How do young children learn to pronounce?
Not by imitation ...

    
Piers Messum's child speech research
and pronunciation teaching pages

 
I am interested in how young children learn two systemic aspects of the pronunciation of their first language:
  • the qualities of its speech sounds
  • its timing patterns
My accounts of the two learning processes resolve some fundamental problems in phonetics and speech development, and point the way to more effective pronunciation teaching for older learners.

*     *     *

Almost everyone believes that children learn the two aspects of pronunciation above by imitation. Not by imitation in the sense of simple mimicry, of course, but by identifying and then copying the important characteristics of what they hear.

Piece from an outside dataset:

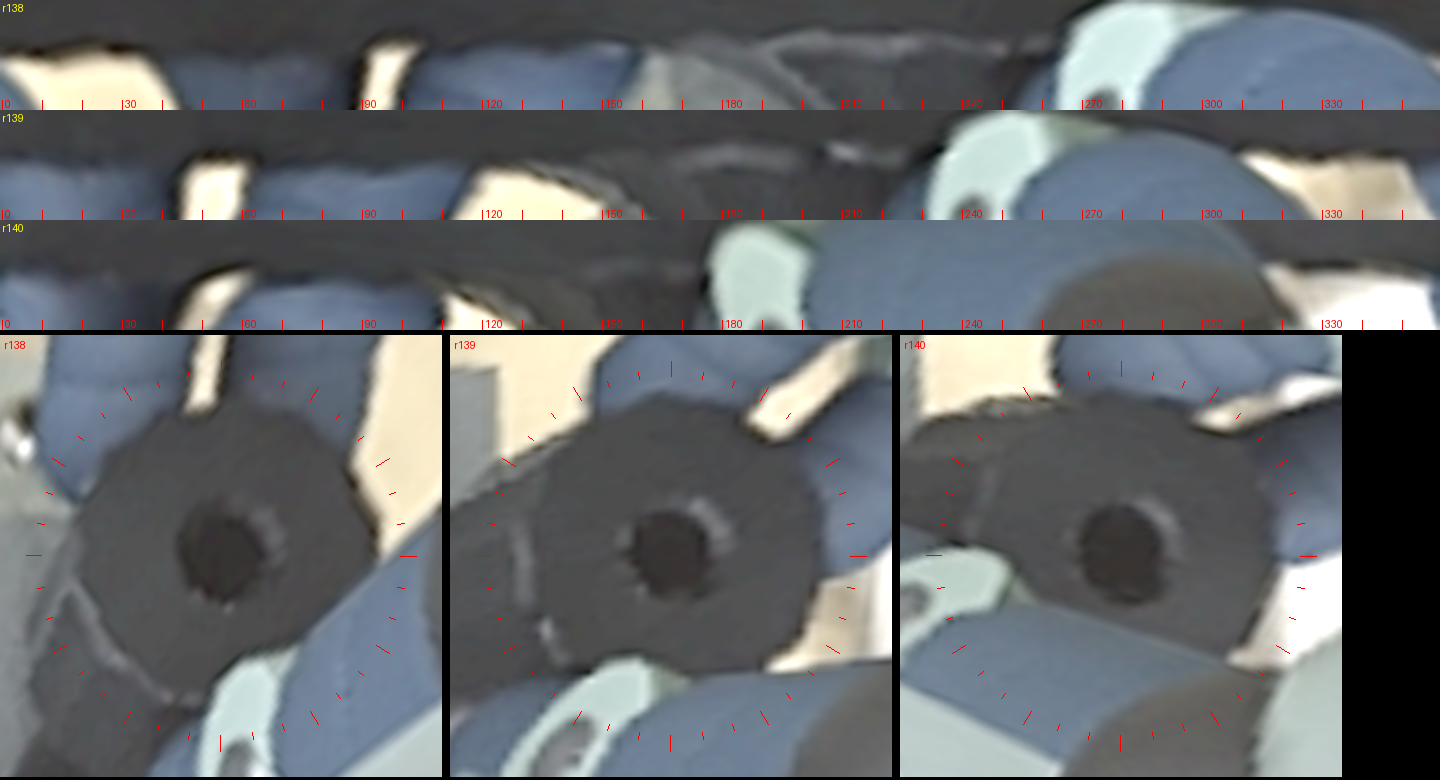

This belief is widespread for several reasons, including these:
  • that it appears to be ‘common sense’. The information is there in the speech signal and replication occurs, so why not by copying?
  • that children certainly do learn to pronounce words by imitation, in one sense of the word.
But learning the sequence of speech sounds that make up an individual word - which is what an experienced speaker does in order to learn the pronunciation of a new word - is not the same as learning speech sound pronunciations. These are the acoustic qualities needed to reproduce speech sounds themselves, which are then available for use in the production of words. Speech sounds are part of the system of a language. Individual words make use of that system.

There has been no obvious alternative mechanism (or mechanisms) to explain how children do end up pronouncing words like the people around them.

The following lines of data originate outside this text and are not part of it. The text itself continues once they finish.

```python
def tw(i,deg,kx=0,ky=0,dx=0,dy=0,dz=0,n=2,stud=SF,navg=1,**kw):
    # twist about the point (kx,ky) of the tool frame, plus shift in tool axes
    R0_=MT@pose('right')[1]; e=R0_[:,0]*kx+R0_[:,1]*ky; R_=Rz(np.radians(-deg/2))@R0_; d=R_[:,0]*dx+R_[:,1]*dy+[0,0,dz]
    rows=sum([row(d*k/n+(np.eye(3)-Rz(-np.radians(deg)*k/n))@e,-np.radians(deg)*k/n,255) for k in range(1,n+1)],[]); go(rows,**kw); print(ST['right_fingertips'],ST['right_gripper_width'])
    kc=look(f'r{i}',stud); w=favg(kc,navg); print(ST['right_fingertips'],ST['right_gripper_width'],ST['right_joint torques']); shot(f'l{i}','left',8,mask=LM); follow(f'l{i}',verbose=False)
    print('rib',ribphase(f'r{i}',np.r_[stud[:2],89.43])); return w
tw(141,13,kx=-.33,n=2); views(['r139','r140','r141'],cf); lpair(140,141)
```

However, the proposition that the basic elements of pronunciation are learnt by imitation is no more than a belief. There is no evidence for ‘imitative’ accounts of either the learning of speech sounds or the learning of the temporal phonetic phenomena that characterise particular languages.

In my thesis I laid out the problems with the conventional view. I then described alternative mechanisms, showing (1) how the reflection (reformulation) of a child’s utterances by his mother leads to the emergence of speech sounds, and (2) how the aerodynamics and respiratory physiology of speech in a child-size body lead to behaviour that we have wrongly construed to be timing-based. (Changes in timing occur, but not intentionally.) In neither case is the child's production modeled on what he hears.

In comparison to what is currently believed, my proposals are more plausible and more coherent.